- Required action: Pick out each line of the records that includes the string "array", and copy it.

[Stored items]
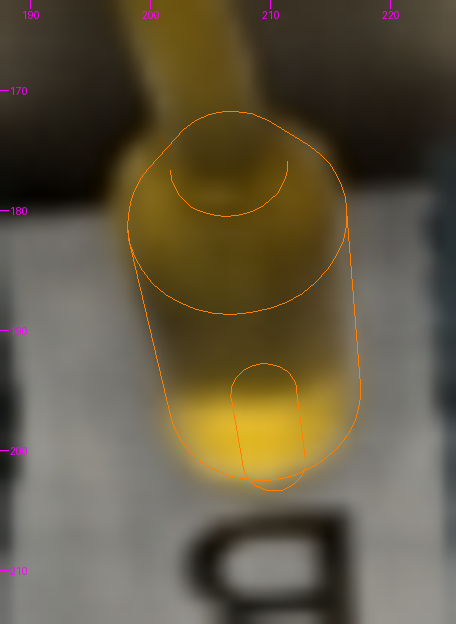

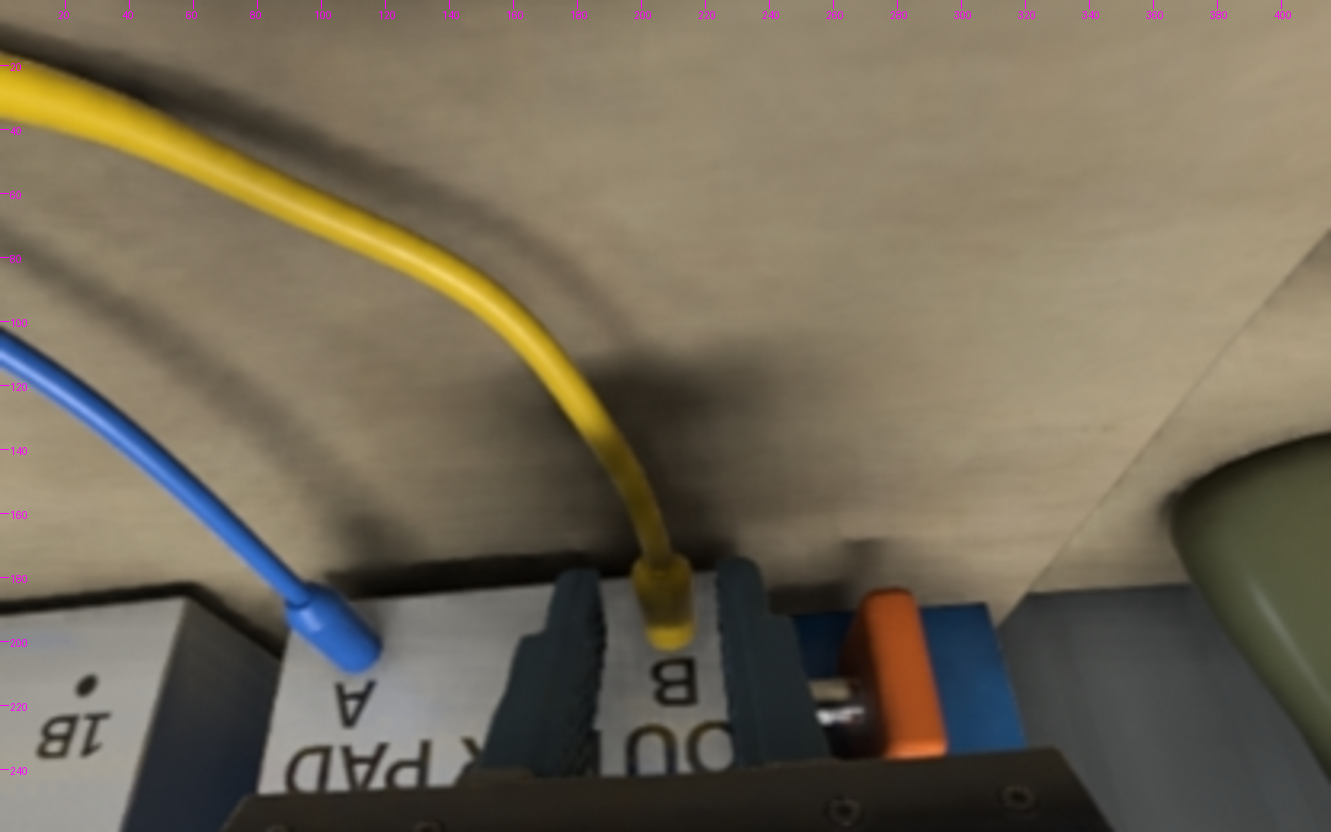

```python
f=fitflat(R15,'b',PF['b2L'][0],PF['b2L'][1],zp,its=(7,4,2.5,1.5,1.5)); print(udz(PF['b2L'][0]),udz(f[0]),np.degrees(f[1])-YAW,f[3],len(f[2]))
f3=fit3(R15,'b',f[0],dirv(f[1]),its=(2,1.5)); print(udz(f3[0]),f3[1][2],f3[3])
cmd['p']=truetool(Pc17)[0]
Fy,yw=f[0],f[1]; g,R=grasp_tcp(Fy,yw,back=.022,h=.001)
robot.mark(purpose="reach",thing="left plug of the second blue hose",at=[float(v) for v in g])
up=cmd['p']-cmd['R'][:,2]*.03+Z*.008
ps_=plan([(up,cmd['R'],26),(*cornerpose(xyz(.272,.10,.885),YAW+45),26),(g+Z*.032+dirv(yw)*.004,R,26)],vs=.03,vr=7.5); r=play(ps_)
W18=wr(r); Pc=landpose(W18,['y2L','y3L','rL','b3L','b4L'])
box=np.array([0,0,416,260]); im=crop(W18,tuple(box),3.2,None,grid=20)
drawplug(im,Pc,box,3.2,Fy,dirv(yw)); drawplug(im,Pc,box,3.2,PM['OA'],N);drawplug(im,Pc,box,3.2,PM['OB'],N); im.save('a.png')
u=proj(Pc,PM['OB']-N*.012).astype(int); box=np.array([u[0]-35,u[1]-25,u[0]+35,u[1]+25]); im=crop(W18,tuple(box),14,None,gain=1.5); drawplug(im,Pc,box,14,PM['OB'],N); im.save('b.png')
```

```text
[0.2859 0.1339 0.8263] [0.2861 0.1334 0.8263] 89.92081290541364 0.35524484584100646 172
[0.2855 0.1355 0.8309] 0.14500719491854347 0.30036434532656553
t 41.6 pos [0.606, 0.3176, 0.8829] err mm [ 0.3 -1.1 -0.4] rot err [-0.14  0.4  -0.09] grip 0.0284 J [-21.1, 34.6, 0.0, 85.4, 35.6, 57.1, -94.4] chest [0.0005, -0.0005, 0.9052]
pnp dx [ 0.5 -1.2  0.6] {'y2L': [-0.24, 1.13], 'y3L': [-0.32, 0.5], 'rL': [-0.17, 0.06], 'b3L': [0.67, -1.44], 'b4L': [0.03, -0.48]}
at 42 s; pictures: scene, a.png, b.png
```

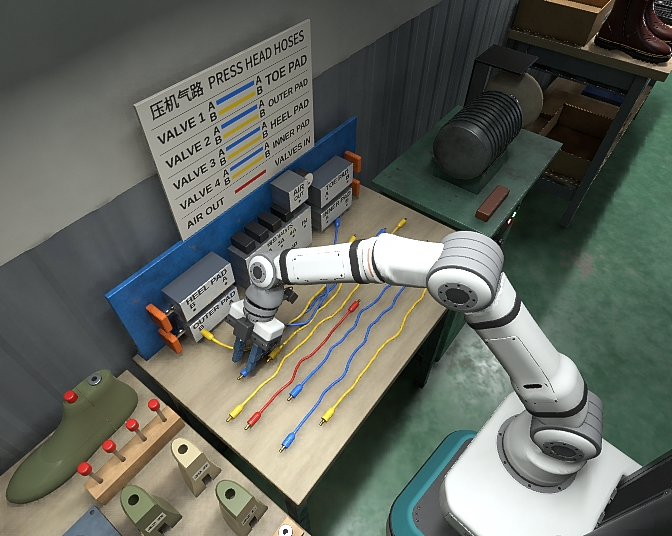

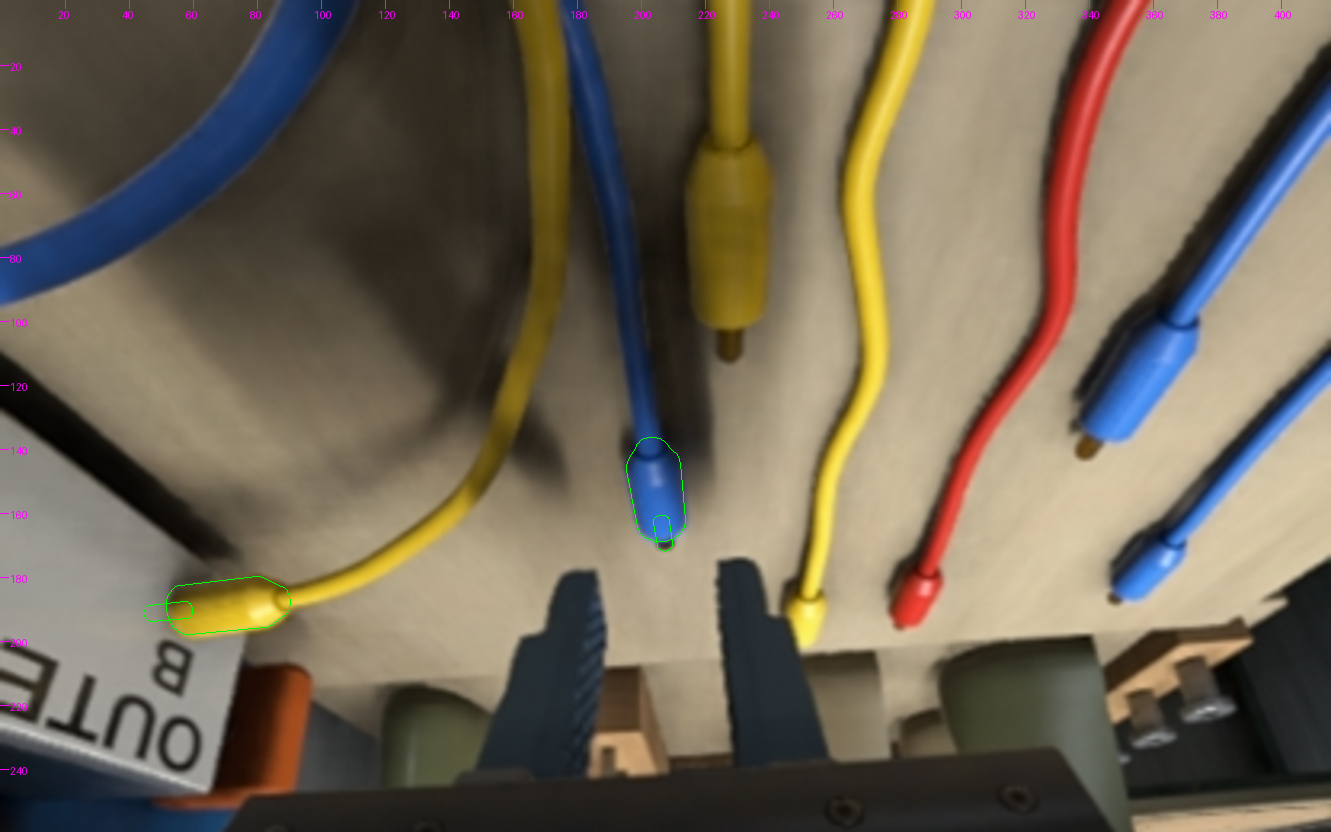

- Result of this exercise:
box=np.array([0,0,416,260]); im=crop(W18,tuple(box),3.2,None,grid=20)
u=proj(Pc,PM['OB']-N*.012).astype(int); box=np.array([u[0]-35,u[1]-25,u[0]+35,u[1]+25]); im=crop(W18,tuple(box),14,None,gain=1.5); drawplug(im,Pc,box,14,PM['OB'],N); im.save('b.png')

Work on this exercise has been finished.